И должно было жечь, продирать, но не жгло его это спокойствие сильной, не дающей ему даже сдохнуть, рвуще-неприкасаемой твари — словно в нем появились какие-то новые скрепы, невозможная прежде охлаждавшая сила терпения или, может быть, новые уровни скотской покладистости, только это уже не имеет значения — какой он и что из него Хлябин сделает, лишь бы только остались они друг у друга, Натаха и сын.
— Смысл ты уже понял. Простучи мне его, — потянулся к нему безмятежной, разглаженной мордой Хлябин, впиваясь и впитываясь. — Покажи, что ты с ним, что купился на мутки его. Что меня ненавидишь с самой лютой силой. Вот они, твои руки-домкраты, — к услугам его. Он, конечно, тебя будет долго прокачивать, перед тем как открыть тебе душу. Про меня будет спрашивать — что я тебе. Ну так ты ему честно скажи… ну не честно, а «честно»… что тебя я наседкой к нему: или ты его выкупишь мне с потрохами, или я тебе хуже, чем смерть, новый срок до упора. Все равно по-любому ты чувствуешь, что с живого тебя я не слезу, не простил я тебя, тварь, которая руку на меня подняла, так что выход один у тебя — вместе с ним подрываться. Про жену ничего только не говори, завари в себе намертво — помни, что в столе у меня протокол об изъятии и в любую минуту дам ход, если что. Ты пойми, ничего я ей делать, твоей, не хочу. Но ты же мне не оставляешь другого выбора, Чугуев. Как еще тебя захомутать? Простучи его, дятел. Пусть на ушко шепнет, что задумал такое, а ты мне в сей же миг — и свободен. Вот она первым делом свободна! Ну зачем она мне, если так-то? Я и так уж ее… виноват перед ней. — И опять не прожгли, не проткнули Валерку вот эти слова и не вырвали из неподвижности: все равно он ее не коснулся, паскуда, все в Натахе как было, так и есть, с той же силой святое и чистое и еще даже больше, чем раньше… Ну а Хлябин еще, может быть, и подставит, потеряв осторожность, Чугуеву голову, бок для удара и тогда, тварь, узнает, как ломается сразу телесная прочность его… Только пусть вот сначала Натаху отпустит с железной гарантией.

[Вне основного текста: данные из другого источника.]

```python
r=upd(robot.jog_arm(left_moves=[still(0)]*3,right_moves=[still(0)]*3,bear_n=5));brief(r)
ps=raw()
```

— Я ж по жизни тупой охламон — ты в шпионы меня, — еле смог протащить и наружу подать сквозь тугие валки, так его изнутри придавила и дух подвела наступившая необходимость хоть как-то сообщаться с уродом. — Что он мне там такое нашепчет, а я это тебе? По ушам мне проездит — и чего тогда, кто виноват?

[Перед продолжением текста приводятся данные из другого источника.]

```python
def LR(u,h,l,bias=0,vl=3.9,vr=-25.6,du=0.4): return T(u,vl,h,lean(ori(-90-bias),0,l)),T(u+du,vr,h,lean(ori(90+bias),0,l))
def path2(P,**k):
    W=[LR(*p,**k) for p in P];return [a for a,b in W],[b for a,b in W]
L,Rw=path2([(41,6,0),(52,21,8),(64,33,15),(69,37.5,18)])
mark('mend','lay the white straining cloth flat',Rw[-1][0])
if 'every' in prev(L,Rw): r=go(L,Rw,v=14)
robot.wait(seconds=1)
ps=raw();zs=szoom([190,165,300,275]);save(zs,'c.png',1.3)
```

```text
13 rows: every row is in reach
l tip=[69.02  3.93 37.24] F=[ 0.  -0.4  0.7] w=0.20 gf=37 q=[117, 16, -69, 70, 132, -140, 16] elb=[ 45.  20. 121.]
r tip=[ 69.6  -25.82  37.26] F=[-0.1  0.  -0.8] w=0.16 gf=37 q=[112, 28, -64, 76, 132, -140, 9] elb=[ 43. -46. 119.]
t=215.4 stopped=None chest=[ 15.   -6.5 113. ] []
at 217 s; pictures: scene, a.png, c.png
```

— Ну понятно, опять прибедняемся. Вековая крестьянская хитрость. Ты мне, главное, в клюве принеси, что он скажет. Ну а там я уж сам как-нибудь отфильтрую в своем сепараторе. Простучишь — хорошо, а на нет и суда нет, живи. Помни, главное, служишь кому. Вот с хозяином не ошибись, чтоб в земле с боку на бок потом не ворочаться — сделал я с твоей бабой страшное или не сделал. Под Угланова ляжешь — автоматом ее в ту же землю уложишь.
3
«Кума, кума хотел мочить, двинутый!» — побежал по шнуру огонек, шепоток по пятам за Чугуевым, целым и невредимым когда вышел в зону после жалких, смешных десяти суток трюма, ничего себе не раскроив, ничего не могущий с собой своей собственной волей сделать, потому что теперь каждый шаг — или на удушение родного, или на ослабление петли на Натахином горле. И уже не корежило больше его от насильной, словно чуждым железным каркасом вживленной в него, обтянувшей и вваренной собственной целости, невредимости, прочности; слишком он оту пел, волочился, как зомби, в отрядном строю из жилухи на промку; все смотрели вокруг на него так, как будто уже был помечен входным он отверстием, — понимали, что Хлябин готовит ему беспредельные кары, безо всяких дознаний, судов и сроков, только случая ждет, чтобы сделать все чисто, или, может быть, медленно будет его доводить.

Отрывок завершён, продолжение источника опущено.